The authors declare that the research was conducted in the absence of any commercial or financial relationships that could be construed as a potential conflict of interest.

Figures

**Figure 1**
Leukocyte counts stratified by occurrence of delayed cerebral ischemia (DCI). Leukocytes counts (mean and standard deviation) are shown from day of SAH (day 0) through day 8. Cells are in units of 1,000 per mm³. *P < 0.05, **P < 0.01,^†P < 0.001. Abbreviations: delayed cerebral ischemia (DCI), subarachnoid hemorrhage (SAH), white blood cells (WBC), neutrophil-to-lymphocyte ratio (NLR).

**Figure 2**
Leukocyte counts stratified by outcomes. Leukocyte counts (mean and standard deviation) are shown from day of SAH (day 0) through day 8. Outcome is dichotomized according to mRS good (≤ 3) or poor (≥4). *P < 0.05, **P < 0.01,^†P < 0.001. Cells are in units of 1,000 per mm³. mRS, modified Rankin Scale; SAH, subarachnoid hemorrhage; WBC, white blood cells; NLR, neutrophil-to-lymphocyte ratio.

**Figure 3**
Leukocyte counts stratified by infection. Leukocyte counts (mean and standard deviation) are shown from the day of SAH (day 0) through day 8. Counts are stratified by the occurrence of any infection within days 0–8. *P < 0.05, **P < 0.01,^†P < 0.001. Cells are in units of 1,000 per mm³. SAH, subarachnoid hemorrhage; WBC, white blood cells; NLR, neutrophil-to-lymphocyte ratio.

**Figure 4**
Leukocyte counts stratified by sex.
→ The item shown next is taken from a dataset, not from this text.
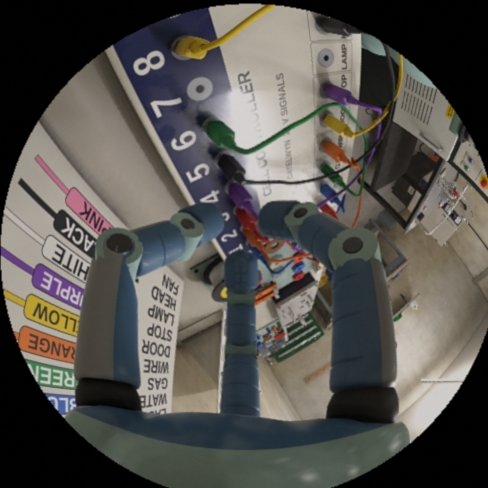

Leukocyte counts (mean and standard deviation) are shown from the day of SAH (day 0) through day 8. Subjects are divided into males and females. *P < 0.05, **P < 0.01,^†P < 0.001. Cells are in units of 1,000 per mm³. SAH, subarachnoid hemorrhage; WBC, white blood cells; NLR, neutrophil-to-lymphocyte ratio.

**Figure 5**
ROC curves for DCI and mRS. ROC curves were generated for the discrimination of DCI or poor discharge mRS, with mRS dichotomized into good (0-3) and poor (–6) outcomes, using day 0 monocytes. AUC and 95%CI interval were calculated for each ROC curve. DCI, delayed cerebral ischemia; mRS, modified Rankin Scale; AUC, area under the curve.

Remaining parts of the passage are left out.